Plan to reassess “potentially distorting” Small Business Bonus Scheme were among several positive proposals described by RICS Scotland as “a welcome addition to the debate” surrounding Scotland’s competitiveness in the global marketplace.

Gail Hunter

Gail Hunter

RICS Scotland director, Gail Hunter, said: “This report has been keenly anticipated by the sector, and there are a number of recommendations which can be implemented quickly and with relative ease, giving breathing space for many rate payers

“When this review was announced, RICS expressed concerns over the stated aim to ensure recommendations were revenue neutral. RICS did not believe this was the correct approach, on the basis that the Scottish Government does not base this position on meeting any costs from policy changes in relation to other types of taxes.

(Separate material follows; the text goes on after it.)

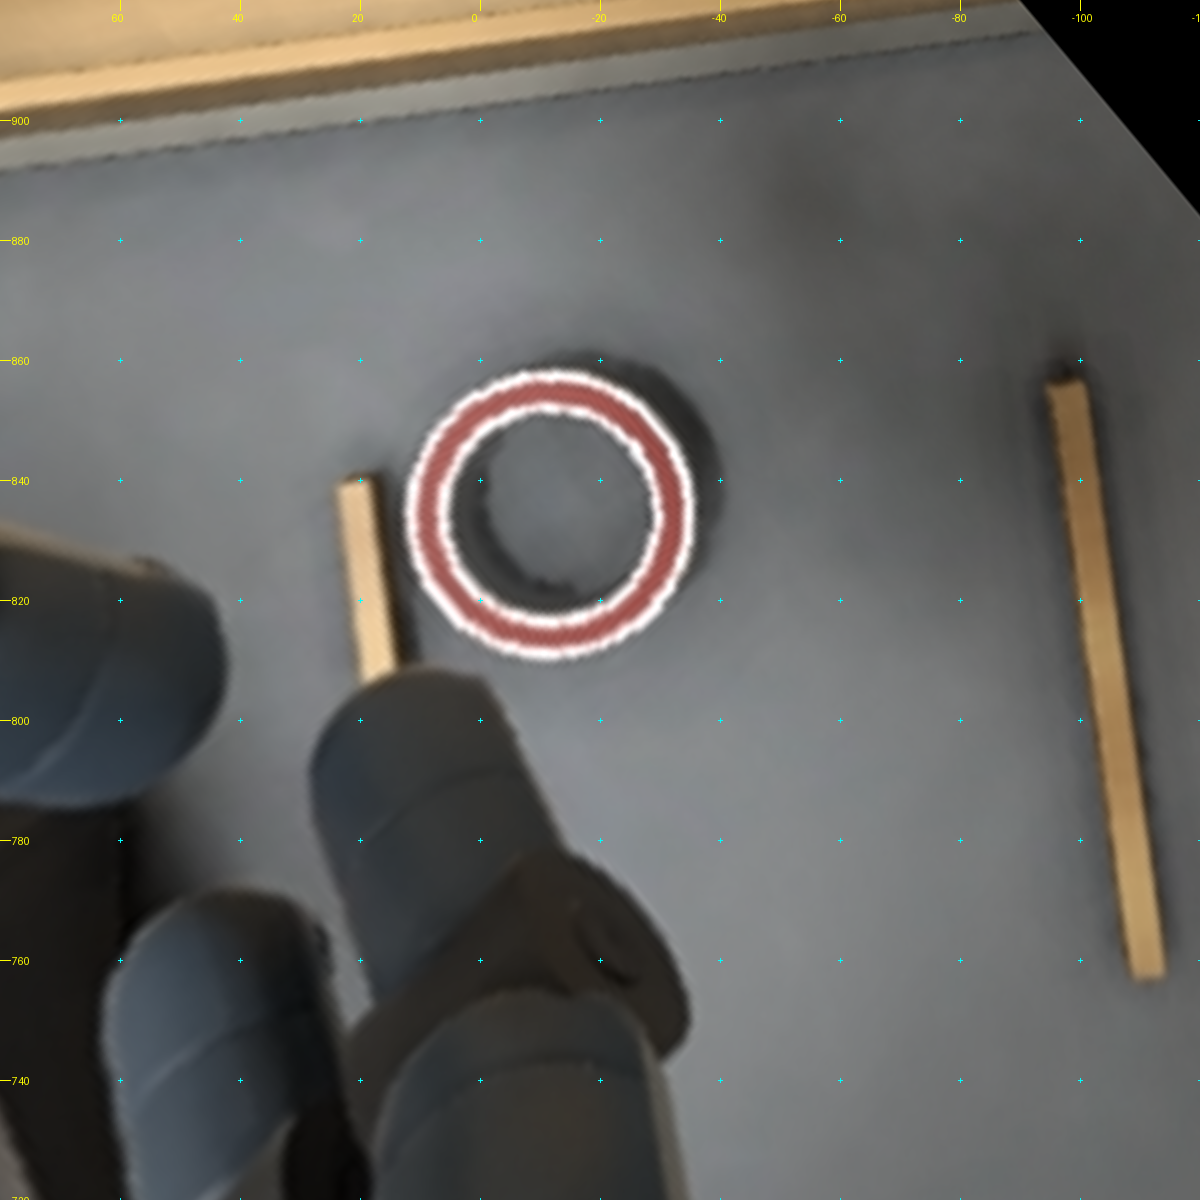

“Throughout the report, there is recognition of the professionalism of rating practitioners and assessors in Scotland, which RICS strongly supports.

“RICS looks forward to hearing the thoughts of the Scottish Government and, in particular, from the Finance Secretary, who, having made changes to the non-domestic rates regime in the Scottish Budget last year, pledged to move quickly on the report’s recommendations.”

Hew Edgar

Hew Edgar

Policy manager Hew Edgar added: “The publication of this report is a welcome addition to the debate surrounding business rates.

“The proposal to introduce rates relief for extended or improved property may encourage expansion and business growth, while three-yearly revaluations would improve fairness and ensure rateable values are more reflective of market conditions. They would also negate the need for transitional relief.

“RICS has previously highlighted the potential of the Small Business Bonus Scheme (SBBS) to distort markets by offering a benefit to small businesses over others or, in some instances, act as a disincentive for small business owners to grow their business. In light of this, the proposal to review this is welcome, and RICS will participate fully in any such work. We will also undertake a full-scale review of the report’s recommendations and findings, and give feedback next month.”